Specifically, Old Man River, our marriage.
Fourteen years ago, I fell fast and hard for you, even knowing in six months time you would be leaving, going on a new adventure that would take you far, far away. I was just naive enough to believe love could withstand everything, and rational enough to understand that while we loved each other, South America was your adventure alone--one that was planned well before you met me.
This was the first time we said goodbye. That first element in our relationship that, although I didn't know it then, would continue to prove as a solid base for the rest of our elements (if that's how steel works...it's really an oversimplified analogy using what Google told me, so...go with it). You see, when we said goodbye, we couldn't know that neither of us would forget the other. We couldn't know that not even a few weeks later we would begin sending emails, and then skyping, until we were talking not just every week but every day--until we were making plans for me to come see you and spend even just five days inside of your new life with you. Because--rational or not--our need for one another was stronger than our plans for ourselves alone.
This became our trend for nearly a year--each of us working, making our lives the way we were taught: independently. Yet, somehow, no matter time, distance, or compatibility, we always orbited back together. Because more than we needed the perfect job, or an exciting new home, or a brand new opportunity, we needed each other.
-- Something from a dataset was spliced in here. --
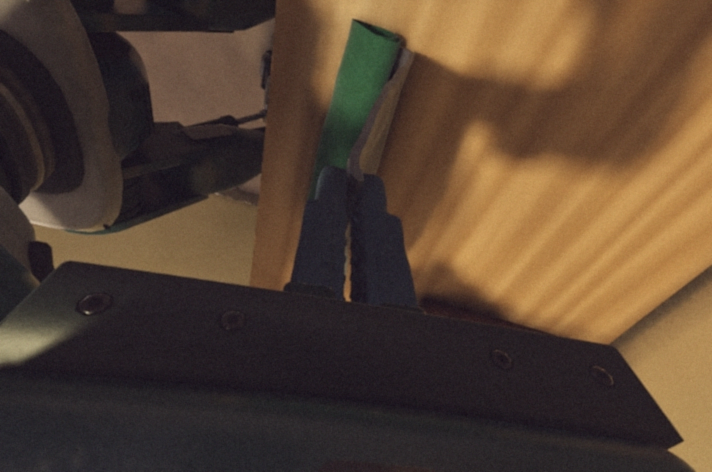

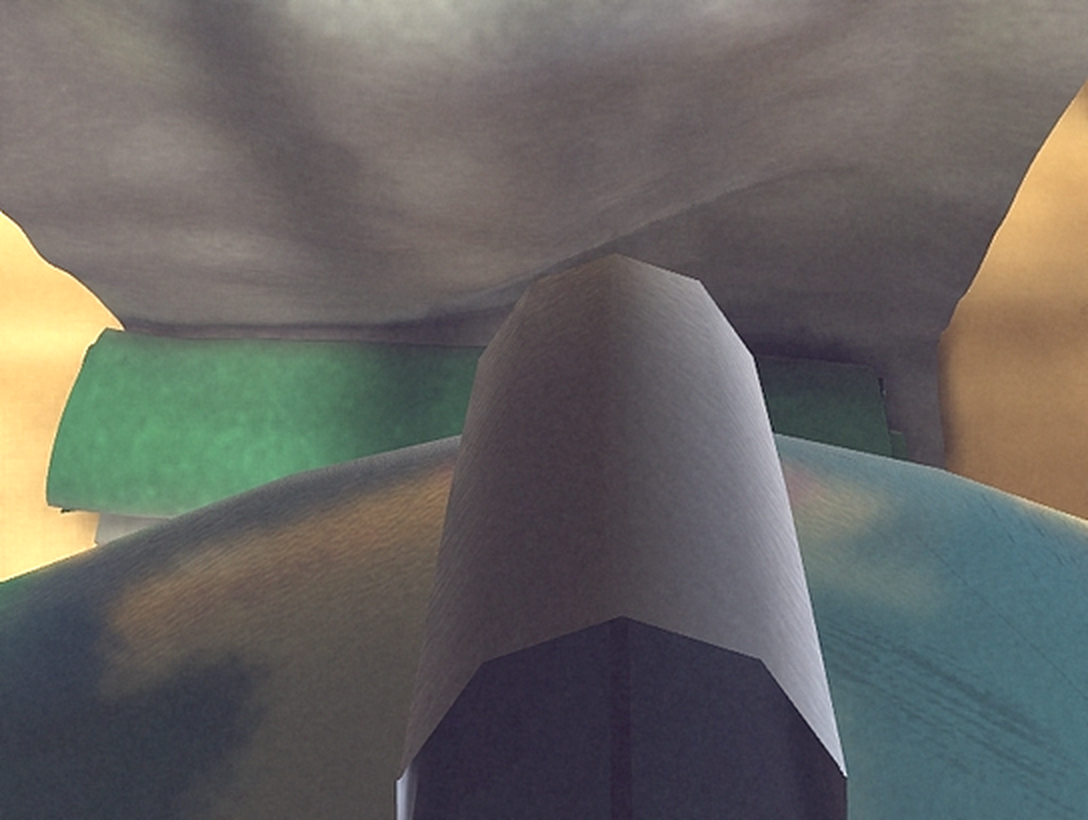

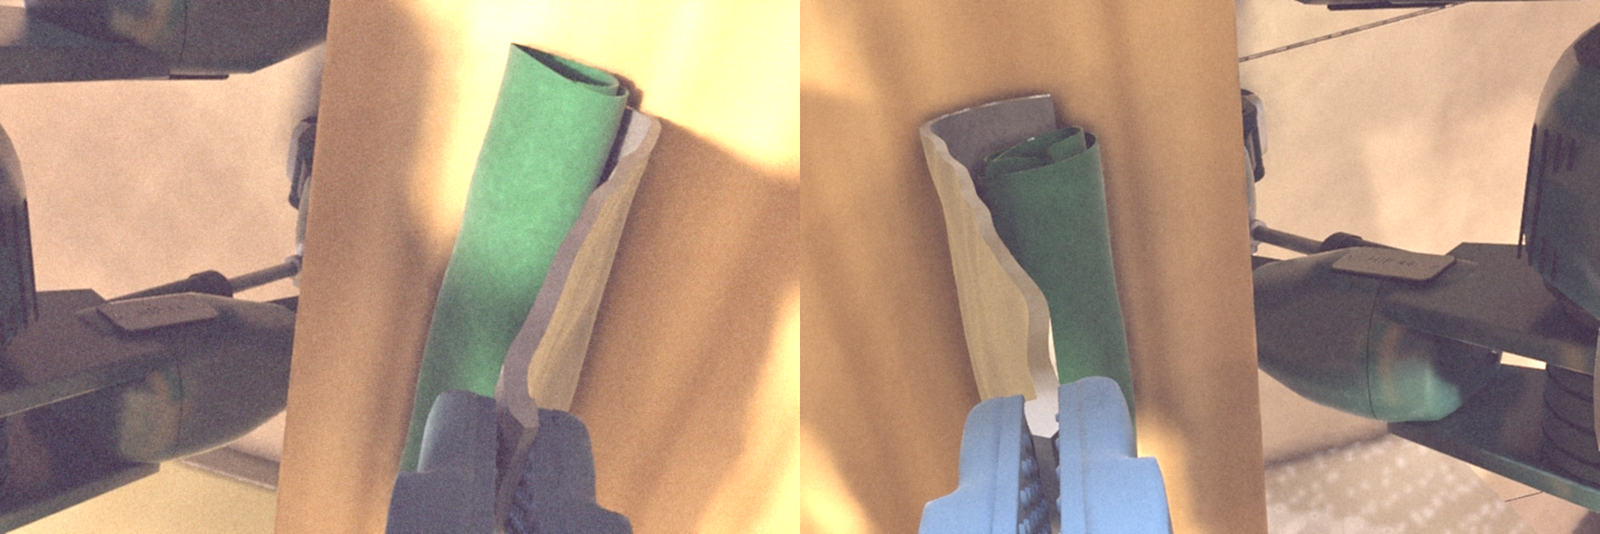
This is our foundation, those malleable metals that become strong through mixture with other "alloying elements" in order to form the perfect density, or color, or resistance to corrosion. I know very little about metals, or chemistry (which means this analogy might have gone off the rails and I will not know), but I know us, Old Man River, and I know that steel is a perfect representation of our eleven years together because we are strong, even when we fight over whose night it is to do the dishes; we are happy, even when we're both hangry and hot and sick to death of making decisions; and we are in love, always in love, even when the world is uncertain and our futures are unknown. Like those two kids fourteen years ago, who saw the future hurt, but who still took that leap into love, knowing heartache awaited, we will always come together--Jaja and Shitzy, Old Man River and Krissy. We are living a love story made on a foundation of steel, and nothing will every change that.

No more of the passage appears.